Robert: I don't need any more advice, okay? I have my own reasons for not wanting to get married just yet.
Marie: All right, what?
Robert: You really want to know, Ma? Part of it is I've lived with you for most of my life. I've never been on my own. And I finally get my own place and Amy is already bringing me plants. I love Amy, but I'm not ready for plants.
Marie: I think you're being selfish, Robby.
Robert: Good! It's about time. 'Cause this is my life. Not yours, not yours, not yours and not even Raymond's. Raymond had nothing to do with this decision. I made it. Me! And if you think I made a mistake, I don't care. That's right, because I'm in charge of me now. And now if you'll excuse me, I'm going home. To my home.
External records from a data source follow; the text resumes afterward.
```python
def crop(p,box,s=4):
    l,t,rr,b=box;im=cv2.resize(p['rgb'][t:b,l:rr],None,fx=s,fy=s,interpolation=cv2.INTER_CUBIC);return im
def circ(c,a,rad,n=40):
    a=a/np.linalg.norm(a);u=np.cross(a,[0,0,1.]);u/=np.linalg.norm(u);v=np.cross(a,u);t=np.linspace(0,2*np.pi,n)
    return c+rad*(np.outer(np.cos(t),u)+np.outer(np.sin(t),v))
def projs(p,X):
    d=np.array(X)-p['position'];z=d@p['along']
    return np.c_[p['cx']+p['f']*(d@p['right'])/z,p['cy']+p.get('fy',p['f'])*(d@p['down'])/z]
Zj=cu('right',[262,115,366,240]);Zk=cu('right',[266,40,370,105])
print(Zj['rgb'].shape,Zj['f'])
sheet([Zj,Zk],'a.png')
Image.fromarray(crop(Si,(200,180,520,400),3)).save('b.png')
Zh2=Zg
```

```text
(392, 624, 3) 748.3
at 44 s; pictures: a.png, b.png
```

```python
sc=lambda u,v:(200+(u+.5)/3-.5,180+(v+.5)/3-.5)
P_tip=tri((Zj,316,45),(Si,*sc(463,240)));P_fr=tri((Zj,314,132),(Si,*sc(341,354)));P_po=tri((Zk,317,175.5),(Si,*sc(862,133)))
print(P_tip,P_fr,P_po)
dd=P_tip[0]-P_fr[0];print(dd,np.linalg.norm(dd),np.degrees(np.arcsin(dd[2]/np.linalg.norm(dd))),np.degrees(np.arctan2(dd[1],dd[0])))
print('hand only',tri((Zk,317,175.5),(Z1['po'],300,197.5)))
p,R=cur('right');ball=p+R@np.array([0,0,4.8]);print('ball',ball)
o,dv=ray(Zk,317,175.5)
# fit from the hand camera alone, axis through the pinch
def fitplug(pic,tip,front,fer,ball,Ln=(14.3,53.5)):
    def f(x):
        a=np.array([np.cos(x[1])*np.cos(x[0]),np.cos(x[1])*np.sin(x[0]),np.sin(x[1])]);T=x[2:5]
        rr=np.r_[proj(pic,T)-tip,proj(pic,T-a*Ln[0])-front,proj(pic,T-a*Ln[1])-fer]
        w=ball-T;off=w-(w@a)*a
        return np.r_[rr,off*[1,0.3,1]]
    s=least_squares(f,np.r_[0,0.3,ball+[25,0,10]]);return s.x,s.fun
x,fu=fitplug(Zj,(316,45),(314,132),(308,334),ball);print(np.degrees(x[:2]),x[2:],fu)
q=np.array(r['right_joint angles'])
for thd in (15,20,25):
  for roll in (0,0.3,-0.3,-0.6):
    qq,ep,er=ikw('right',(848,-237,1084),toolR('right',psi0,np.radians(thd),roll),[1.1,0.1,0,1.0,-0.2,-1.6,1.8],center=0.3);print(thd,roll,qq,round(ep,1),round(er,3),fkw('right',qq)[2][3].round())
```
The Crown view Apartments, unit 9-F. It still says Chung on the buzzer downstairs, but that's me.

Quote from Frank

Ray: I'm kidding. I'm just kidding. I was- I'm joking, that's- You know men do that. We joke around about stuff like, like marriage. Right, Dad?
Frank: I don't know what you're talking about.
Ray: Come on! Like how about when you joke about how you wish a tidal wave would come and sweep Mom out to sea.
Frank: I have never been more serious about anything in my entire life.

Quote from Ray

Ray: I haven't had a chance because I've been waiting all day for Debra's damn curtains!
Robert: Curtains? What is it with the curtains? Amy's got a thing with the curtains too. What's with the curtains?
Ray: Tell me about it. I'm sitting here in my own filth for three hours waiting for curtains while Debra is off at all kinds of parties.
Robert: Parties?
Ray: Yeah, yeah. This is my life now. I'm a hostage. Trapped inside these four, all the walls here in this area.
Robert: What do you mean, hostage?
Ray: I'm a hostage! Look at me. I'm trying to blink you a message.
Robert: Huh? Come on, what are you saying? You're not happy?
Ray: I'm happy. I'm as happy as she lets me be. I sleep when she lets me sleep. I eat what she lets me eat. The only reason she keeps me alive is to open jars and kill bugs.

Quote from Ray

Debra: No, no, you can't shower, honey. You won't be able to hear the delivery guy.
Ray: What delivery guy?
Debra: I told you he's coming today. If we miss it again the package goes back.
Ray: Well, why can't he just leave it at the front door?
Debra: Because it's my very expensive balloon curtains.
Ray: Balloon curtains? What, I'm gonna have to blow something up now?
Debra: No, they're just like puffy drapes for our bedroom. You're gonna like them.
Ray: Yeah, okay, but what time is he coming?
Debra: Between 9:00 and 1:00.
Ray: Oh, so this is it? This is my whole day now.

Quote from Robert

Robert: You might want to cinch that robe. You got a little fruit coming out of the loom.

Quote from Ray

Robert: I know you, Raymond. You wouldn't trade this for anything.
Ray: I'll trade it all right now for a pack of cigarettes.
Robert: Well, Ray, I can see I caught you on a bad day.
Ray: Oh, it's every day.
Robert: Every day? I was at your wedding. I was there when you brought home your little girl, your twin boys.
Ray: Yeah, okay, there's some perks. But that's how they hook you. You know what I'm doing tomorrow night? I'm going to see a movie.
Robert: So what's wrong with that?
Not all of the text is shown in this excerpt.